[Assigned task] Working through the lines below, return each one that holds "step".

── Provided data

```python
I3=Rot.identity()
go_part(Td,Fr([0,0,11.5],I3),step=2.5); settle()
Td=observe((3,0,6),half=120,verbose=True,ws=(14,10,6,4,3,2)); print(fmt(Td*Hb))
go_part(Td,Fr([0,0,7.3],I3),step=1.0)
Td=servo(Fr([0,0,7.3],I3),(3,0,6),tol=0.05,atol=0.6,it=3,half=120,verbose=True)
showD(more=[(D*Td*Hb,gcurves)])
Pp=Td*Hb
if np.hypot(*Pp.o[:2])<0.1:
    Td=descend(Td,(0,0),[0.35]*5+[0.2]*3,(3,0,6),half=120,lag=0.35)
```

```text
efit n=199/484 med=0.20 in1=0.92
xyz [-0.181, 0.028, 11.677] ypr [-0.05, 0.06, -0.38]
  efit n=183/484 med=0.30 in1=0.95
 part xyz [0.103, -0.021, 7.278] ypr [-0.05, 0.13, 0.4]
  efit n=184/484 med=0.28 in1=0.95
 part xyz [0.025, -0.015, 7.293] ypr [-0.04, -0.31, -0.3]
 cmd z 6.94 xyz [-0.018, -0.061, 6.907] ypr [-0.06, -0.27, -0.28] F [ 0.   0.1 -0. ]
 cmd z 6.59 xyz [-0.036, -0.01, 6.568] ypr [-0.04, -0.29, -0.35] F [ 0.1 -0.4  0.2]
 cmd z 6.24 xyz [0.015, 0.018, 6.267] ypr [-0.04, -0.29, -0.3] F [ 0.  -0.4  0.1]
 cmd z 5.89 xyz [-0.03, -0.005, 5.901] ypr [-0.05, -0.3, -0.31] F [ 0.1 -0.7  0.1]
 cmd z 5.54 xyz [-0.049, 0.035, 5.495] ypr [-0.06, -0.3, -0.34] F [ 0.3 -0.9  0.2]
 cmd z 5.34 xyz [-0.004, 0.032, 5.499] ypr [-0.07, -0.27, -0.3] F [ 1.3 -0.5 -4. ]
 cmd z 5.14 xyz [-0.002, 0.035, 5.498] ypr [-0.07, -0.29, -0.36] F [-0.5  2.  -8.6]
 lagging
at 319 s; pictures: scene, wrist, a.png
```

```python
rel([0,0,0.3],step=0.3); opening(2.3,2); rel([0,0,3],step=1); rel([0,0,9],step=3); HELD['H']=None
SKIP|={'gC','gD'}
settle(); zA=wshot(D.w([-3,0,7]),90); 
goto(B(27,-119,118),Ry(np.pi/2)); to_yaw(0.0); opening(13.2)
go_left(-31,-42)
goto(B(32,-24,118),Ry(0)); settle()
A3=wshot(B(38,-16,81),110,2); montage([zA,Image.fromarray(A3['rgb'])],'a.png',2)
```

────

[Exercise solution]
go_part(Td,Fr([0,0,11.5],I3),step=2.5); settle()
go_part(Td,Fr([0,0,7.3],I3),step=1.0)
rel([0,0,0.3],step=0.3); opening(2.3,2); rel([0,0,3],step=1); rel([0,0,9],step=3); HELD['H']=None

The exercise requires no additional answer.